I predict that the game is going to evolve into 2 different deck strategies. Strategy one is to string multiple actions together each turn and ensure you claim the battlefield.

Strategy two will be to have a deliberately slower deck that seeks to do more actions overall, via supports and through resolving a variety of different dice sides, as apposed to all ranged or melee damage. These decks will not worry about the battlefield and will seek to do their real damage after the opponent has claimed the battlefield.

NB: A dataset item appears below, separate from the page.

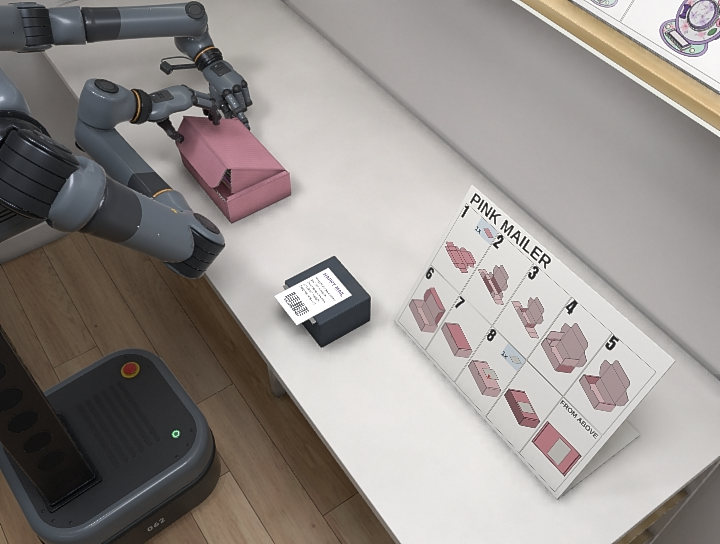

Decks that may suffer to the rapid action decks are mill decks, as the rapid deck will get enough rerolls and resolve dice before losing cards becomes a problem.

The reason you needed overright with Upgrades before is most of your Events also cost resources. I counted and 34 or the roughly 50 some odd commons are ZERO cost. Meaning its going to get a lot easier to save up the 4-5 resources needed for some cards. With what is in SoR the Curve, the average cost of all cards played in a deck, I suspect is going to come down quit a bit.

8 hours ago, WonderWAAAGH said:

Over the course of a single game, I'm far more worried about a first turn Jetpack than I am Sith Holocron or Force Speed.

Is that before or after the Holocron turns into a Force Throw, and makes the opponent not even want to roll the Jetpack for fear of copping it in the face? Or into a Mind Probe, which is clearly a better dice than the Jetpack, and they can still roll the Mind Probe and come out ahead on resources?

How about when they play Force Speed, still have two resources to play the Jetpack, then use Force Speed to roll out the character with the Jetpack and shoot you in the face before you can do anything about it?

I can understand valuing the straight damage and consistency more, but I'd never be particularly worried about a Jetpack unless they god roll and you can't do anything about it.

Jetpack does things on its own. The other cards don't.

9 hours ago, GamerGuy1984 said:

The reason you needed overright with Upgrades before is most of your Events also cost resources. I counted and 34 or the roughly 50 some odd commons are ZERO cost. Meaning its going to get a lot easier to save up the 4-5 resources needed for some cards. With what is in SoR the Curve, the average cost of all cards played in a deck, I suspect is going to come down quit a bit.

I'm playing Jango, Veers with 30 resource cost from my hole deck. I have one 3 cost card and when I get the next set it's looking like I may be able to get that down to 25 or even 20 resources. By time a 5 cost card makes the table an opponent is most likely going to be down their main character.